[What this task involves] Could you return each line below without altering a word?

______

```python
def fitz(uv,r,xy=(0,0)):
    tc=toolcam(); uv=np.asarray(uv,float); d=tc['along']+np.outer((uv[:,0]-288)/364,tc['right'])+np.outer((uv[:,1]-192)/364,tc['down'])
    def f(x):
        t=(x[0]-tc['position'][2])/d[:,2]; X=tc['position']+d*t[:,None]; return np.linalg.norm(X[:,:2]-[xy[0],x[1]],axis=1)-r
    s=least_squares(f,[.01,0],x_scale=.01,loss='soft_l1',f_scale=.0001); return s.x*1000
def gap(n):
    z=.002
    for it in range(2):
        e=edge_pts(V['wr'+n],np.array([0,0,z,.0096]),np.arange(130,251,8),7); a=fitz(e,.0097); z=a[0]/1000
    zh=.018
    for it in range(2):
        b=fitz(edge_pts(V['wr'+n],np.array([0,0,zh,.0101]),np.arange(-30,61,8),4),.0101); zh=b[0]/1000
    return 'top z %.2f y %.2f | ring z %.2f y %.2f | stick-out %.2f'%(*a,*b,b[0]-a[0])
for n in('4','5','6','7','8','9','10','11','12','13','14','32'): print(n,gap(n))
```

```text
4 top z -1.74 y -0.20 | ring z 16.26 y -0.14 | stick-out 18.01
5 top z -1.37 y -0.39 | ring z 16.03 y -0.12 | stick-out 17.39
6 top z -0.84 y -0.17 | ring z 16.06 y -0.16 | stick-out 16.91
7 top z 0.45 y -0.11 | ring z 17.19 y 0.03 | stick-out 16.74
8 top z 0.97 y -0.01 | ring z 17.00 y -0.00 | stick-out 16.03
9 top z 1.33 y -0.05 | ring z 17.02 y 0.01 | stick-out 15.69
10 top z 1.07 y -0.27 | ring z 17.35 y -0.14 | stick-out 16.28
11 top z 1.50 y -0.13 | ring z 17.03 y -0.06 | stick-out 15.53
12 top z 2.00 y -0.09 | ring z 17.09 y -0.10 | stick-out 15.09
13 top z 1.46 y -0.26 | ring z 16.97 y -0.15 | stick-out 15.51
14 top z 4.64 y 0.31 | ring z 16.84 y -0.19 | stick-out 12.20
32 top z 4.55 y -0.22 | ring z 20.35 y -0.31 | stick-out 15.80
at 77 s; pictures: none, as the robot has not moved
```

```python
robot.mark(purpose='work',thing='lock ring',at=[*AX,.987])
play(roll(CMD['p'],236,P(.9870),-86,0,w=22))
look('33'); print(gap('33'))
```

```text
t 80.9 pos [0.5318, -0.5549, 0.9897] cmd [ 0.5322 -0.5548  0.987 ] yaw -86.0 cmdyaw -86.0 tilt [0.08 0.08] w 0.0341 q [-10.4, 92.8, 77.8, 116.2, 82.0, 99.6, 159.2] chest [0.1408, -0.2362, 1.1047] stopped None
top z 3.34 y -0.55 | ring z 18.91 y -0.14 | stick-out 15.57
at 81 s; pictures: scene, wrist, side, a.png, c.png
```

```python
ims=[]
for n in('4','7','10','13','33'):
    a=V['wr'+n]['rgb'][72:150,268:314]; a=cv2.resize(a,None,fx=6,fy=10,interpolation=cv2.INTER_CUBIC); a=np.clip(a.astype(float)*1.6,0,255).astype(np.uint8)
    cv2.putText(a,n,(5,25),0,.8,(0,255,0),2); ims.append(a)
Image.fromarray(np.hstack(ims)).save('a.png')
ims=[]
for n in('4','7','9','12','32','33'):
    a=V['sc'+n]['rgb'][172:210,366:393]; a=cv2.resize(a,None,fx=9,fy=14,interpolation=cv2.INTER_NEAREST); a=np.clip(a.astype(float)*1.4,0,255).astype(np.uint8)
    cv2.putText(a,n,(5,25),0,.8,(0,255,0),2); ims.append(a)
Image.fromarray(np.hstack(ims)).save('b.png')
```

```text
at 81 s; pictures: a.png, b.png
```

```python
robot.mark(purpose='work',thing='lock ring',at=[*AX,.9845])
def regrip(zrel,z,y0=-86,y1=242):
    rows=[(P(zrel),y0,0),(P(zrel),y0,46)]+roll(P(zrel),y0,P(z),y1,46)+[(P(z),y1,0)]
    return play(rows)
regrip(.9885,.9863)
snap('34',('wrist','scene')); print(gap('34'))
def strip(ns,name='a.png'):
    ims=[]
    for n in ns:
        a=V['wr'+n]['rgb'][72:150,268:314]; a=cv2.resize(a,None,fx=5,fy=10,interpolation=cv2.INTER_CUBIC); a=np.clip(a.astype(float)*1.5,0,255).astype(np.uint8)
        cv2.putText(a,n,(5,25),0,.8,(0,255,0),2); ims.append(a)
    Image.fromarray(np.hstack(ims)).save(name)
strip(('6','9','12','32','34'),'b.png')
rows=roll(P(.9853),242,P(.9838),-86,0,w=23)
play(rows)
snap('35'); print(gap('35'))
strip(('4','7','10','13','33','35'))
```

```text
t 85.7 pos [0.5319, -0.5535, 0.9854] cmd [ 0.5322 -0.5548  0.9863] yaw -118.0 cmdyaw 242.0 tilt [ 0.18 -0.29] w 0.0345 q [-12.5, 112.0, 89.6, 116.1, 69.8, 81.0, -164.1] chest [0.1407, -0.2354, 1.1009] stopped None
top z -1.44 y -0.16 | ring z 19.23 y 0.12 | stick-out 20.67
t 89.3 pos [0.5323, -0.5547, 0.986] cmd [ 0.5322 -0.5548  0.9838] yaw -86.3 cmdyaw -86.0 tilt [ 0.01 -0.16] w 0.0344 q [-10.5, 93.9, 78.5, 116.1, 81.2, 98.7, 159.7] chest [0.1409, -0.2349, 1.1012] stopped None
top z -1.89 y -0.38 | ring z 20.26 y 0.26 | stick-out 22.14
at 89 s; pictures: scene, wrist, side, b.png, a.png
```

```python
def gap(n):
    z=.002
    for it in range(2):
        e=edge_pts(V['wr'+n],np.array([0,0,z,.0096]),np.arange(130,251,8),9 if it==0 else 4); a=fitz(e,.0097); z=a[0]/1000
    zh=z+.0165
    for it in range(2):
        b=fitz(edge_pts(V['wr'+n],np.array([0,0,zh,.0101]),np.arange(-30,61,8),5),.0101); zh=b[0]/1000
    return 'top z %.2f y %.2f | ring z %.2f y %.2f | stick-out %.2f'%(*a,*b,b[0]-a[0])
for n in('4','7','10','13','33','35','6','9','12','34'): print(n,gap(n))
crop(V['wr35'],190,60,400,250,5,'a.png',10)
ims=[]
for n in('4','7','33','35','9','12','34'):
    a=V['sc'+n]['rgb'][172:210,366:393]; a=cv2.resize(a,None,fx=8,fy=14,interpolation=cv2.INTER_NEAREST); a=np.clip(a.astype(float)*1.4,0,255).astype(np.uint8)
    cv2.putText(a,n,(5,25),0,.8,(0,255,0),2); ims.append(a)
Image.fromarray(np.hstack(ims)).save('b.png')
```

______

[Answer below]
```python
def fitz(uv,r,xy=(0,0)):
    tc=toolcam(); uv=np.asarray(uv,float); d=tc['along']+np.outer((uv[:,0]-288)/364,tc['right'])+np.outer((uv[:,1]-192)/364,tc['down'])
    def f(x):
        t=(x[0]-tc['position'][2])/d[:,2]; X=tc['position']+d*t[:,None]; return np.linalg.norm(X[:,:2]-[xy[0],x[1]],axis=1)-r
    s=least_squares(f,[.01,0],x_scale=.01,loss='soft_l1',f_scale=.0001); return s.x*1000
def gap(n):
    z=.002
    for it in range(2):
        e=edge_pts(V['wr'+n],np.array([0,0,z,.0096]),np.arange(130,251,8),7); a=fitz(e,.0097); z=a[0]/1000
    zh=.018
    for it in range(2):
        b=fitz(edge_pts(V['wr'+n],np.array([0,0,zh,.0101]),np.arange(-30,61,8),4),.0101); zh=b[0]/1000
    return 'top z %.2f y %.2f | ring z %.2f y %.2f | stick-out %.2f'%(*a,*b,b[0]-a[0])
for n in('4','5','6','7','8','9','10','11','12','13','14','32'): print(n,gap(n))
```

```text
4 top z -1.74 y -0.20 | ring z 16.26 y -0.14 | stick-out 18.01
5 top z -1.37 y -0.39 | ring z 16.03 y -0.12 | stick-out 17.39
6 top z -0.84 y -0.17 | ring z 16.06 y -0.16 | stick-out 16.91
7 top z 0.45 y -0.11 | ring z 17.19 y 0.03 | stick-out 16.74
8 top z 0.97 y -0.01 | ring z 17.00 y -0.00 | stick-out 16.03
9 top z 1.33 y -0.05 | ring z 17.02 y 0.01 | stick-out 15.69
10 top z 1.07 y -0.27 | ring z 17.35 y -0.14 | stick-out 16.28
11 top z 1.50 y -0.13 | ring z 17.03 y -0.06 | stick-out 15.53
12 top z 2.00 y -0.09 | ring z 17.09 y -0.10 | stick-out 15.09
13 top z 1.46 y -0.26 | ring z 16.97 y -0.15 | stick-out 15.51
14 top z 4.64 y 0.31 | ring z 16.84 y -0.19 | stick-out 12.20
32 top z 4.55 y -0.22 | ring z 20.35 y -0.31 | stick-out 15.80
at 77 s; pictures: none, as the robot has not moved
```

```python
robot.mark(purpose='work',thing='lock ring',at=[*AX,.987])
play(roll(CMD['p'],236,P(.9870),-86,0,w=22))
look('33'); print(gap('33'))
```

```text
t 80.9 pos [0.5318, -0.5549, 0.9897] cmd [ 0.5322 -0.5548  0.987 ] yaw -86.0 cmdyaw -86.0 tilt [0.08 0.08] w 0.0341 q [-10.4, 92.8, 77.8, 116.2, 82.0, 99.6, 159.2] chest [0.1408, -0.2362, 1.1047] stopped None
top z 3.34 y -0.55 | ring z 18.91 y -0.14 | stick-out 15.57
at 81 s; pictures: scene, wrist, side, a.png, c.png
```

```python
ims=[]
for n in('4','7','10','13','33'):
    a=V['wr'+n]['rgb'][72:150,268:314]; a=cv2.resize(a,None,fx=6,fy=10,interpolation=cv2.INTER_CUBIC); a=np.clip(a.astype(float)*1.6,0,255).astype(np.uint8)
    cv2.putText(a,n,(5,25),0,.8,(0,255,0),2); ims.append(a)
Image.fromarray(np.hstack(ims)).save('a.png')
ims=[]
for n in('4','7','9','12','32','33'):
    a=V['sc'+n]['rgb'][172:210,366:393]; a=cv2.resize(a,None,fx=9,fy=14,interpolation=cv2.INTER_NEAREST); a=np.clip(a.astype(float)*1.4,0,255).astype(np.uint8)
    cv2.putText(a,n,(5,25),0,.8,(0,255,0),2); ims.append(a)
Image.fromarray(np.hstack(ims)).save('b.png')
```

```text
at 81 s; pictures: a.png, b.png
```

```python
robot.mark(purpose='work',thing='lock ring',at=[*AX,.9845])
def regrip(zrel,z,y0=-86,y1=242):
    rows=[(P(zrel),y0,0),(P(zrel),y0,46)]+roll(P(zrel),y0,P(z),y1,46)+[(P(z),y1,0)]
    return play(rows)
regrip(.9885,.9863)
snap('34',('wrist','scene')); print(gap('34'))
def strip(ns,name='a.png'):
    ims=[]
    for n in ns:
        a=V['wr'+n]['rgb'][72:150,268:314]; a=cv2.resize(a,None,fx=5,fy=10,interpolation=cv2.INTER_CUBIC); a=np.clip(a.astype(float)*1.5,0,255).astype(np.uint8)
        cv2.putText(a,n,(5,25),0,.8,(0,255,0),2); ims.append(a)
    Image.fromarray(np.hstack(ims)).save(name)
strip(('6','9','12','32','34'),'b.png')
rows=roll(P(.9853),242,P(.9838),-86,0,w=23)
play(rows)
snap('35'); print(gap('35'))
strip(('4','7','10','13','33','35'))
```

```text
t 85.7 pos [0.5319, -0.5535, 0.9854] cmd [ 0.5322 -0.5548  0.9863] yaw -118.0 cmdyaw 242.0 tilt [ 0.18 -0.29] w 0.0345 q [-12.5, 112.0, 89.6, 116.1, 69.8, 81.0, -164.1] chest [0.1407, -0.2354, 1.1009] stopped None
top z -1.44 y -0.16 | ring z 19.23 y 0.12 | stick-out 20.67
t 89.3 pos [0.5323, -0.5547, 0.986] cmd [ 0.5322 -0.5548  0.9838] yaw -86.3 cmdyaw -86.0 tilt [ 0.01 -0.16] w 0.0344 q [-10.5, 93.9, 78.5, 116.1, 81.2, 98.7, 159.7] chest [0.1409, -0.2349, 1.1012] stopped None
top z -1.89 y -0.38 | ring z 20.26 y 0.26 | stick-out 22.14
at 89 s; pictures: scene, wrist, side, b.png, a.png
```

```python
def gap(n):
    z=.002
    for it in range(2):
        e=edge_pts(V['wr'+n],np.array([0,0,z,.0096]),np.arange(130,251,8),9 if it==0 else 4); a=fitz(e,.0097); z=a[0]/1000
    zh=z+.0165
    for it in range(2):
        b=fitz(edge_pts(V['wr'+n],np.array([0,0,zh,.0101]),np.arange(-30,61,8),5),.0101); zh=b[0]/1000
    return 'top z %.2f y %.2f | ring z %.2f y %.2f | stick-out %.2f'%(*a,*b,b[0]-a[0])
for n in('4','7','10','13','33','35','6','9','12','34'): print(n,gap(n))
crop(V['wr35'],190,60,400,250,5,'a.png',10)
ims=[]
for n in('4','7','33','35','9','12','34'):
    a=V['sc'+n]['rgb'][172:210,366:393]; a=cv2.resize(a,None,fx=8,fy=14,interpolation=cv2.INTER_NEAREST); a=np.clip(a.astype(float)*1.4,0,255).astype(np.uint8)
    cv2.putText(a,n,(5,25),0,.8,(0,255,0),2); ims.append(a)
Image.fromarray(np.hstack(ims)).save('b.png')
```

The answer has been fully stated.